Arizona state representative Tim Dunn, the sponsor of the referral, said it was inspired by “outside influences” trying to raise taxes at the ballot box. Lawmakers need a two-thirds vote to pass tax increases, so this measure aligns initiatives with that requirement, he said. He initially wanted all ballot measures to meet a supermajority threshold, but then changed it to tax-related measures, he told Arizona PBS during a debate on the measure.
“Arizona is a Petri dish. We have all this outside money coming in,” he said.
Under the current law, Prop 132 will only need a simple majority of voters to approve it to become law.
But opponents of the measure and people who have run initiatives say they think the measure could apply more broadly. Ballot measures have to be revenue-neutral, and they typically include taxes or fees to fund themselves to ensure they don’t cost the state money.
Marijuana legalization, which included taxes on products, received 60% of the vote in November 2020. But it’s not unusual for measures to pass with just a few percentage points.
Arizona is ‘one of the hardest states’ for ballot initiatives
Another referral, Proposition 129, calls for ballot measures to focus on a single subject, which must be reflected in the title of the measure.
Lawmakers must follow a single-subject rule. The state budget process, which frequently jammed tons of unrelated provisions into budget bills, was recently struck down by the Arizona supreme court for violating single-subject and title laws.
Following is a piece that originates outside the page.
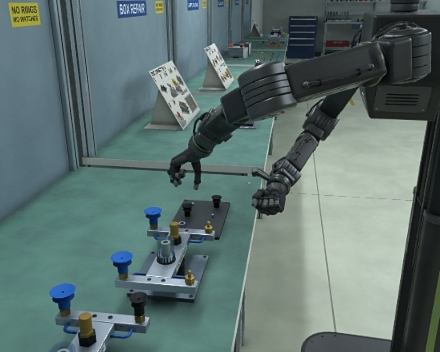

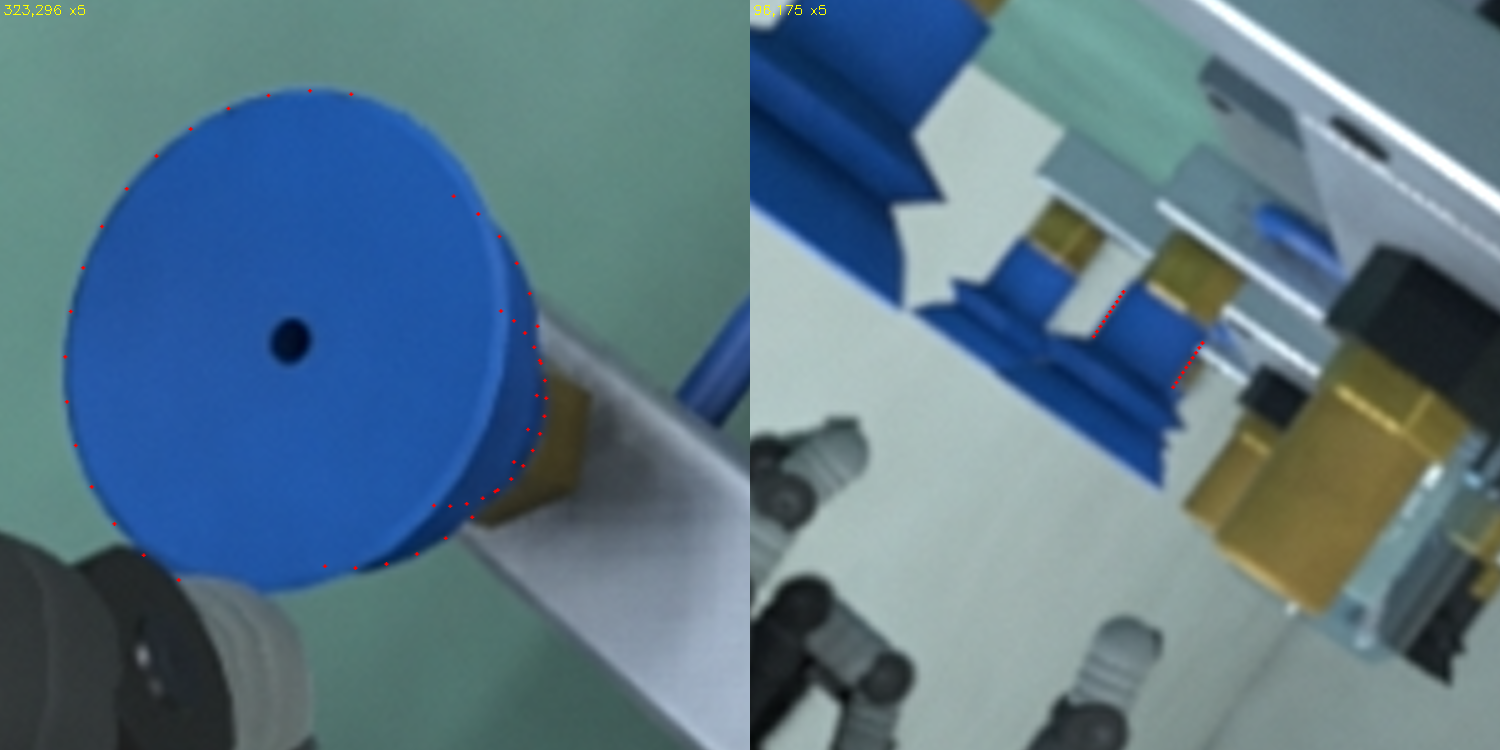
The sponsor of the referral, Arizona Republican representative John Kavanagh, said an initiative could still have many provisions, as long as they all relate directly to the subject and title of the measure.
“So the idea is somebody couldn’t have, in the same measure, some sorely needed roads, but also include [a] provision either for or against teaching critical race theory, because they’re different subject areas,” Kavanagh said.
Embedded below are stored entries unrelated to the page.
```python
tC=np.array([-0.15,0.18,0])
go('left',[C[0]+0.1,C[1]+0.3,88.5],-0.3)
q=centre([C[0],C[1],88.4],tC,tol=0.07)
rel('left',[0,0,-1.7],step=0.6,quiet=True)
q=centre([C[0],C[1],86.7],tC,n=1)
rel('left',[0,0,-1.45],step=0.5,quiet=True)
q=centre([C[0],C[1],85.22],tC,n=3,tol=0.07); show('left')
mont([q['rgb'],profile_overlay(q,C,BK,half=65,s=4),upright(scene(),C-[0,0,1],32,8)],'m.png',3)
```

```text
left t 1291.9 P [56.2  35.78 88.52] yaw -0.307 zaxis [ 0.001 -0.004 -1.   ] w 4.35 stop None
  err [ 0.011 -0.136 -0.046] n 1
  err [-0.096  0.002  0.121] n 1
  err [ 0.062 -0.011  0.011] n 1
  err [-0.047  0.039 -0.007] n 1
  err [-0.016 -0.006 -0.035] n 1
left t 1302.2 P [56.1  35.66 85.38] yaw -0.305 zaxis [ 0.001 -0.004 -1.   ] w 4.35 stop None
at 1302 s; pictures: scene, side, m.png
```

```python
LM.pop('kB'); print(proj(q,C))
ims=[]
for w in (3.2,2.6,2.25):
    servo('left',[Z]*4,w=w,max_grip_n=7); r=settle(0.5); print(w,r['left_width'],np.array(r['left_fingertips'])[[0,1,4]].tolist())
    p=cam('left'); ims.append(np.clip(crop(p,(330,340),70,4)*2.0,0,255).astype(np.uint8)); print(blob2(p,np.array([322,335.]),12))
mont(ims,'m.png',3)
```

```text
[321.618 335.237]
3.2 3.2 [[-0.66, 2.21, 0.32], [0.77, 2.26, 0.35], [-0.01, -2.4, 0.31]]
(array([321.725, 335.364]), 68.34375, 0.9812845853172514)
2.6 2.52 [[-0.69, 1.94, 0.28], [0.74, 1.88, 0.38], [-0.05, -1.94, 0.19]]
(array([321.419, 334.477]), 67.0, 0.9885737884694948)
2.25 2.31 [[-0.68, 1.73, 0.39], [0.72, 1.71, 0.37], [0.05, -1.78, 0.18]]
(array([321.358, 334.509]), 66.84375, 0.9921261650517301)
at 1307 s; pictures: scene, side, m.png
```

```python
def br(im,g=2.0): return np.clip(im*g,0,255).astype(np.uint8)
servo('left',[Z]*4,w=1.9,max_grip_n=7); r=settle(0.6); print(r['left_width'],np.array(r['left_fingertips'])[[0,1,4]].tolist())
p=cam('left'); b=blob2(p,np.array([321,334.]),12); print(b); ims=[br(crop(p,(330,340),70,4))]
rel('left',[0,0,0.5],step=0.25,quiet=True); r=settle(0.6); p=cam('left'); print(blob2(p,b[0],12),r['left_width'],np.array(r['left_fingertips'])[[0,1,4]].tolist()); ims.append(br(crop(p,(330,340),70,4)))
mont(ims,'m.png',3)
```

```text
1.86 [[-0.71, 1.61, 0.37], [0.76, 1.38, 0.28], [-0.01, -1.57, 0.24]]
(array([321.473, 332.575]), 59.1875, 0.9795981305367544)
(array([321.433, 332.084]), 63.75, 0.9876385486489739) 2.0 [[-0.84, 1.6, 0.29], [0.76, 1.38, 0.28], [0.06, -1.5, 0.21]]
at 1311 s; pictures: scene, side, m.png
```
Pearson, who opposes the campaign, said their side believes measures that modify many parts of law – like the marijuana measure that included taxes and expungement, or an indoor smoking ban that affected many types of settings – could be removed from the ballot.
The third proposal, Proposition 128, relates to measures that contain “illegal or unconstitutional language”, as determined by the courts. If measures have such language, lawmakers can amend or repeal it – something they cannot do now, because the Voter Protection Act prevents lawmakers from tinkering with voter-approved laws unless they have a three-fourths majority and further the intent of the measure.
It’s also become more common in recent years for citizen initiatives to face multiple court challenges over their wording and signatures before voters ever see them on the ballot. The implementation of a single-subject rule likely would factor into these court cases.
The Arizona supreme court, which expanded to seven justices in 2016, all of whom are Republicans, recently aided in striking down a tax on wealthy people to fund schools and prevented a broad progressive election measure from reaching the ballot.
“Arizona is already one of the hardest states in the country to run ballot initiatives,” Ledford said. “And I think adding this extra layer of uncertainty around how many votes do you need to win, what subjects can it encompass, and will the legislature undo it immediately on the back end, I think just adds an extra layer of risk – and certainly – cost.”
Chavez, from the signature-gathering firm, thinks about 80% of those who would want to run a measure wouldn’t be able to anymore. Pearson thinks a funder would need a “limitless budget and a limitless appetite for risk with this court”.
Dunn, the sponsor of the supermajority referral, simply said: “If it’s harder, it’s harder.”
Those opposed to the three measures believe voters will see through the attempt to limit their own power and reject all three.
“They seem to have done a really good job in putting together progressives on the merits and libertarians on the government overreach, which – when you combine that – we have enough votes to defeat these,” Pearson said.